OH YEAH, i so know what you mean, in winter, Buddy doesn't get to see as many dogs, and he is all kind of rusty on how to stay calm if he sees one, every spring. mmmHmm.
 

tigerlily46514

Honored Member
//have to have treats. I used to click her when she looked at another dog (before she reacted) and treat her; but it's been 4 years and I'm really sick of panicing because I left the house and I don't have a clicker on me.//

This sounds a lot like what i do, too.
btw, you can always train a marker WORD, as well, like "YESsss" or something. Plus, the treat itself is a pretty powerful marker to a dog. I sometimes find it hard to time a click just right sometimes, for marking calmness,
but, i think that might be *me*, cuz i hear others all do it very successfully.
Sometimes i can, sometimes, i can't quite decide if this here is clickable or not, but, he gets treats. I'm not above speedfeeding treats to prevent a reaction, which is probably wrong,
but, i've done that.

I don't tug Buddy, not to get his att'n anyway, but, i have had to drag my lil gangsta dog away at times.:ROFLMAO:
but, i did teach him "Let's Go" and "look at me" as last-resort bandaid moves, to prevent a reaction. but neither of those moves helps his inner attitude, or not much anyway.

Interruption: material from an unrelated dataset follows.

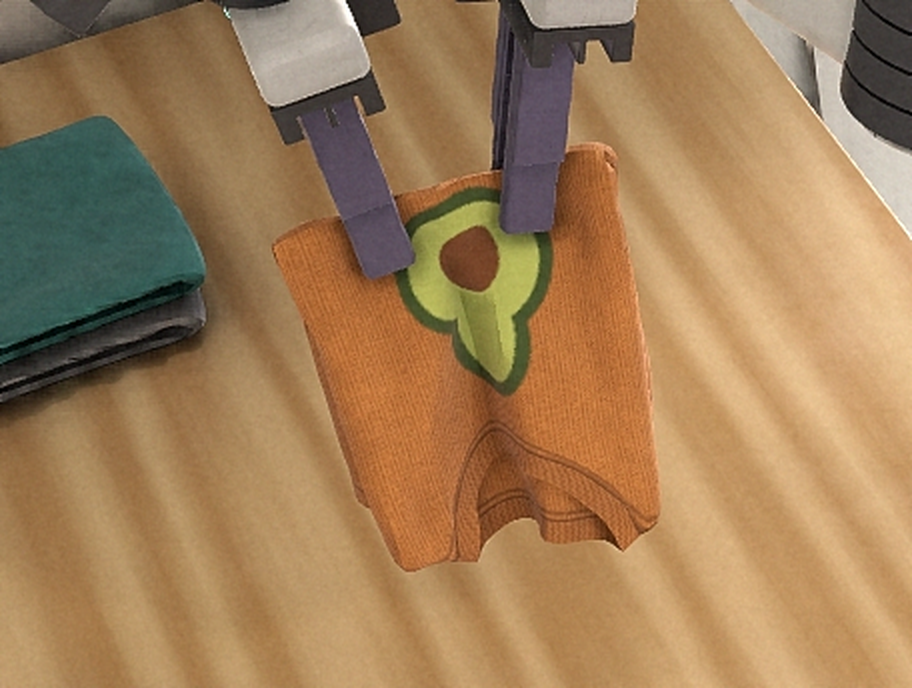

I try try try to get Buddy to a point, where i can have him looking AT the other dog, and getting treats for looking right at his enemy, cuz i think doing that helps him shift inner attitude, is calmly looking right at the other dog, hopefully making new associations in his lil doggie brain, that dogs = treats, and learning how to be calm when he looks at dogs.
this is my HOPE anyway. And it seems to work.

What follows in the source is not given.